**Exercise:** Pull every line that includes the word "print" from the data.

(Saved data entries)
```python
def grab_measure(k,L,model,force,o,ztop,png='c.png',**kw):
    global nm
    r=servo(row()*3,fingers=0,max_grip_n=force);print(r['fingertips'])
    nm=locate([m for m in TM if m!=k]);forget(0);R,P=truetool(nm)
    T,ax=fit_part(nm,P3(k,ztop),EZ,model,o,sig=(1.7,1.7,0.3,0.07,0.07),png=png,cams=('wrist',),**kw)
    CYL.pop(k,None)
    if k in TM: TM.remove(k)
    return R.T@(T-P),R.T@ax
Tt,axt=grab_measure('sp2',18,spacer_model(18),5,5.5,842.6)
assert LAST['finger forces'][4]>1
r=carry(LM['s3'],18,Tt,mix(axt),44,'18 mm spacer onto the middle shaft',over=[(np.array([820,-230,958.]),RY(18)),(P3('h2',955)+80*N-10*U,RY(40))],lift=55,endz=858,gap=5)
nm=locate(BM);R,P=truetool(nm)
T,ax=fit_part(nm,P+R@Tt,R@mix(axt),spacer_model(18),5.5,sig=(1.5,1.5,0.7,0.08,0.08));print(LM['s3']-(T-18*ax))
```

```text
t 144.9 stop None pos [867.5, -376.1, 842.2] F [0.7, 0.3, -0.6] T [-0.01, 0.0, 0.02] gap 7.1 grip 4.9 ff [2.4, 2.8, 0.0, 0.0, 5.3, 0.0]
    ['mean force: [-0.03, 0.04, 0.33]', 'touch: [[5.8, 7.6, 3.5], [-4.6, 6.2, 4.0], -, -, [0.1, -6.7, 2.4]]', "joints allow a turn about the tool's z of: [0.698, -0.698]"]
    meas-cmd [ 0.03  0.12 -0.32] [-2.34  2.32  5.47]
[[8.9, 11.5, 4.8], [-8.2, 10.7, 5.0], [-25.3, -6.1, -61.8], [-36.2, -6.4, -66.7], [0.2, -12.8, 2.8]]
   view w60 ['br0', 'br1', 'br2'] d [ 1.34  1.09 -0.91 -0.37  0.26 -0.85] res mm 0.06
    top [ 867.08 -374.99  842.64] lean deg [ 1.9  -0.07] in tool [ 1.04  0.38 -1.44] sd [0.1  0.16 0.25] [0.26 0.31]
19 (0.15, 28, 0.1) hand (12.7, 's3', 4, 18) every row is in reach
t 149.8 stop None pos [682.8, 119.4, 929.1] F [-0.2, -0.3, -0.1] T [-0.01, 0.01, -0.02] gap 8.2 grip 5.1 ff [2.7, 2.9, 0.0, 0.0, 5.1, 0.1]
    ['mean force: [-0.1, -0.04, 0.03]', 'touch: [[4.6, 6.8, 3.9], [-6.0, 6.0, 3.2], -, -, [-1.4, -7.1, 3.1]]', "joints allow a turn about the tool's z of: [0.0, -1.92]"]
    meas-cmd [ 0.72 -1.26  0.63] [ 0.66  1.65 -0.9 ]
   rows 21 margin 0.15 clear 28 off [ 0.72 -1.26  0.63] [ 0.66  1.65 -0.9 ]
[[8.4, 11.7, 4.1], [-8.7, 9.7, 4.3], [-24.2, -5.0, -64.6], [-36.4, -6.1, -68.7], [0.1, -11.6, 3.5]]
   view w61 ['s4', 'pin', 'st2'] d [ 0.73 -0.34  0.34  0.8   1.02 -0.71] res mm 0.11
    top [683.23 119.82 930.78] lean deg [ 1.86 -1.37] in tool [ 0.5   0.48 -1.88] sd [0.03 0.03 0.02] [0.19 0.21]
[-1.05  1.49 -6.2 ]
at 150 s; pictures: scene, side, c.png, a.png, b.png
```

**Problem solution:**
    r=servo(row()*3,fingers=0,max_grip_n=force);print(r['fingertips'])
T,ax=fit_part(nm,P+R@Tt,R@mix(axt),spacer_model(18),5.5,sig=(1.5,1.5,0.7,0.08,0.08));print(LM['s3']-(T-18*ax))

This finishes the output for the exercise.